Corea del Sur vive una epidemia de cámaras espías que acechan a las mujeres desde 2013 en baños públicos, subterráneos, plazas comerciales y casi en cualquier lugar público. En 2018, el Gobierno había implementado acciones para contrarrestarlas, como enviar a su personal a inspeccionar cada uno de los 20 mil 554 baños públicos, pero una nueva forma de espionaje se ha descubierto.
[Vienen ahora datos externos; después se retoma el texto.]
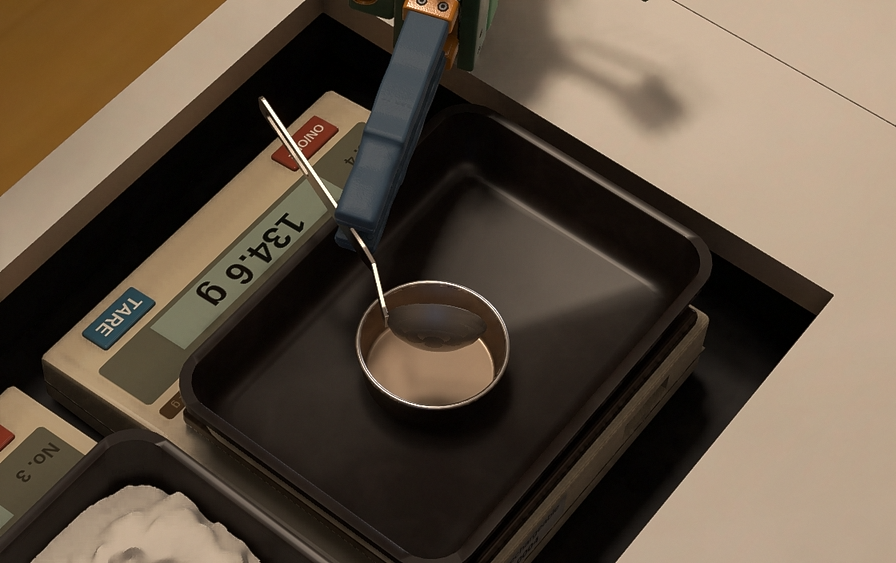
En 30 hoteles de 10 ciudades de Corea del Sur se encontraron diminutas cámaras ocultas en televisores, enchufes, paredes e incluso, en los soportes de los secadores de cabello, en al menos 42 habitaciones. Así, sin que nadie lo sospechara, mil 600 huéspedes fueron espiados y transmitidos en directo a través de un sitio de Internet que cobraba una tarifa mensual de 44.95 dólares. De acuerdo con The Huffington Post, esta página con un servidor en el extranjero, alcanzó a recaudar 6 mil 200 dólares (alrededor de 117 mil pesos), desde su creación en noviembre de 2018. Aunque según la BBC, las cámaras fueron instaladas desde el mes de agosto.
Los reportes policiales señalan que no hay indicios que los hoteles, que fueron identificados como moteles y posadas, supieran sobre esta intervención en sus habitaciones.